Monday we got up at 5:45am to catch a cab to the bus to go to Tanggu, but from the language difficulties it was still unclear if the taxi would take 45 minutes or the bus would take 45 minutes or if both would take a total of 90. We knew it should only take about 45 minutes outside of town and the recommenders didn't even know about the train, so Andy had the brilliant idea of trying the train station with its 'reliable' trains and cadre of minibuses (according to the book).

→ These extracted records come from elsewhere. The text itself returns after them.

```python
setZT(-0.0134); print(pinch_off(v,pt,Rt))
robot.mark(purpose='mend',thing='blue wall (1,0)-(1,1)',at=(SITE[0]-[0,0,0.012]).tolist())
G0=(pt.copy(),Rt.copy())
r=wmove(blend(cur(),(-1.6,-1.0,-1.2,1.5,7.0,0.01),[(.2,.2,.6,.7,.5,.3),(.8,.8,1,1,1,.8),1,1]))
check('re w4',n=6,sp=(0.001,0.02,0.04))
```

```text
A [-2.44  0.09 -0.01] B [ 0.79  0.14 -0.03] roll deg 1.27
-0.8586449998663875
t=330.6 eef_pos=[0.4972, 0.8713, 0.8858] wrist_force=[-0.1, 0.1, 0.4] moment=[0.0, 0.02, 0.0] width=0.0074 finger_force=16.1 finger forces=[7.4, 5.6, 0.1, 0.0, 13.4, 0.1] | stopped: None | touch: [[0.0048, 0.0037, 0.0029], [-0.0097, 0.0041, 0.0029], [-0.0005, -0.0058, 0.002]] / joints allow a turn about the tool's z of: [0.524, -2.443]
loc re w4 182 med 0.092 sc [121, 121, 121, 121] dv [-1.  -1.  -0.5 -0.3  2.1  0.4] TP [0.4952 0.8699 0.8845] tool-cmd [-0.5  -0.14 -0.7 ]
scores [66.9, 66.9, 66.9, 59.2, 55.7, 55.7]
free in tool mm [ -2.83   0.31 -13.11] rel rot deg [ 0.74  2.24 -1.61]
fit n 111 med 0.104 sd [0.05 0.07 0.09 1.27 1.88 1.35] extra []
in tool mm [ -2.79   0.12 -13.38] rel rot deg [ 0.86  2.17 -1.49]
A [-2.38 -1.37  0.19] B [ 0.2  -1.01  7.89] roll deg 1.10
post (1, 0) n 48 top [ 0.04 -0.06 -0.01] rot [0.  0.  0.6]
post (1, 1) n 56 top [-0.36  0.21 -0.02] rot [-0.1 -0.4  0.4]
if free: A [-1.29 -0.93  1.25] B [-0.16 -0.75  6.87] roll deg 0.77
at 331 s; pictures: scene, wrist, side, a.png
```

As Sarah guarded the luggage, Andy found out the early train was completely full, putting us behind schedule to get to the ferry in time for the required 2-hour departure window. At this point the language barrier became almost impossible. Andy was having trouble figuring out exactly where buses left from, which ones were going to Tanggu, when they would leave and when they would arrive. There were no schedules -- more word of mouth. To make matters worse, different people would point in completely different directions. We took a chance on one of the directions, and Andy simply used the tried and true (yet not entirely unscientific) method known as, 'asking.' Each bus that went by he asked, until sure enough, one to Tanggu emerged. No markings. Just a brown, dented minibus with a driver and about 4 people inside. 'Fare?': about $1 USD. The time to get there?: 2 hours. Way longer than we could afford in our window. Sarah then saw a cab and flagged it down. Andy negotiated a price of $10 USD and we were off. However, he neglected to mention not just Tanggu, but THE DOCK in Tanggu. Which, in a 'small' Chinese city of about 2 million, is still quite a ways from the center. Once we 're'-negotiated the fare, we continued on our way, but not before the driver had to get out of the car and ask different passers-by where the docks were. Twice.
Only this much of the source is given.